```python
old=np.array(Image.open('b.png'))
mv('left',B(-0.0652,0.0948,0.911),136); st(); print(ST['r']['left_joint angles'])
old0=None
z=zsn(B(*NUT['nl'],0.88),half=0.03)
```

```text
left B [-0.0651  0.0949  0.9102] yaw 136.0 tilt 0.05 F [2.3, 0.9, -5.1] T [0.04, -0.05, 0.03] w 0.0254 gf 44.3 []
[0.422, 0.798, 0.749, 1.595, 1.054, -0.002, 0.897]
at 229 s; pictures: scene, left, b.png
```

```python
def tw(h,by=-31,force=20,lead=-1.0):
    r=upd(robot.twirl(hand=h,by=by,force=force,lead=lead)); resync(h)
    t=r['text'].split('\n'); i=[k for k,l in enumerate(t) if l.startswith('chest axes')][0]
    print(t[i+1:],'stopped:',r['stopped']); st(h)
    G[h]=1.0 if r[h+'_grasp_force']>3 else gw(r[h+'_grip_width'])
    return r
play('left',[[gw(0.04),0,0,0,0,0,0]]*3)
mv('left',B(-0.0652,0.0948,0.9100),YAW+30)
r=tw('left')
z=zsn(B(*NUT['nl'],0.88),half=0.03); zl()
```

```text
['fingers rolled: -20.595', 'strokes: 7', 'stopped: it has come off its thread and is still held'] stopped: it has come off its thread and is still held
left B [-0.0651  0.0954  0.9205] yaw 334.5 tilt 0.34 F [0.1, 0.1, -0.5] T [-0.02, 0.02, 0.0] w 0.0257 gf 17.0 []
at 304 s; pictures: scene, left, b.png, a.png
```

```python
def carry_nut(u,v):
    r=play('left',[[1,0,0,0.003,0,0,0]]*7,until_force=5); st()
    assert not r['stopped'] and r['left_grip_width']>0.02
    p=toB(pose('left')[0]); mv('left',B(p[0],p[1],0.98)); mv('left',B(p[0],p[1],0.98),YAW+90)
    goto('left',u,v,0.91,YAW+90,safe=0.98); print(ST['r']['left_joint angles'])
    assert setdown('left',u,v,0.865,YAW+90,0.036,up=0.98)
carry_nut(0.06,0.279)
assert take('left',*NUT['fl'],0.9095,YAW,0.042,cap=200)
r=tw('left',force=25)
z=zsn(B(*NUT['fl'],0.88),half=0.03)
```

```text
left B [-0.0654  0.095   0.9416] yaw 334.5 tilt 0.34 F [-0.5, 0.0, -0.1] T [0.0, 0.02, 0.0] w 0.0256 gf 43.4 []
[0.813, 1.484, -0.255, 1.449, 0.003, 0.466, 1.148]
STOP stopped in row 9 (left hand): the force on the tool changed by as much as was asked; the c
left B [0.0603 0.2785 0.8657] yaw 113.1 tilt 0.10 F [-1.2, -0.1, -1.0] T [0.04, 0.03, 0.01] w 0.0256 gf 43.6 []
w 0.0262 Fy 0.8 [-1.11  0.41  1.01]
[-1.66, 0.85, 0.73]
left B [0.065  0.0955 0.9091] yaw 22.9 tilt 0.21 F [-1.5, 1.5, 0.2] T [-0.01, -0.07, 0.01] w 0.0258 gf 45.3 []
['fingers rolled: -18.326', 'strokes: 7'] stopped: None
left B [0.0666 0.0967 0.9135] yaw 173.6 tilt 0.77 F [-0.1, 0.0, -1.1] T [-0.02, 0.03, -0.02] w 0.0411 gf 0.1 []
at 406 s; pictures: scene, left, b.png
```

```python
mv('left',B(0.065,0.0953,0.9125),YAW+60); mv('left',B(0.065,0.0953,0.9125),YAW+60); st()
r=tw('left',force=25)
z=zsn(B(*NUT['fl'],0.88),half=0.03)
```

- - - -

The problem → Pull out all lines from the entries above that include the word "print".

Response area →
mv('left',B(-0.0652,0.0948,0.911),136); st(); print(ST['r']['left_joint angles'])
    print(t[i+1:],'stopped:',r['stopped']); st(h)
    goto('left',u,v,0.91,YAW+90,safe=0.98); print(ST['r']['left_joint angles'])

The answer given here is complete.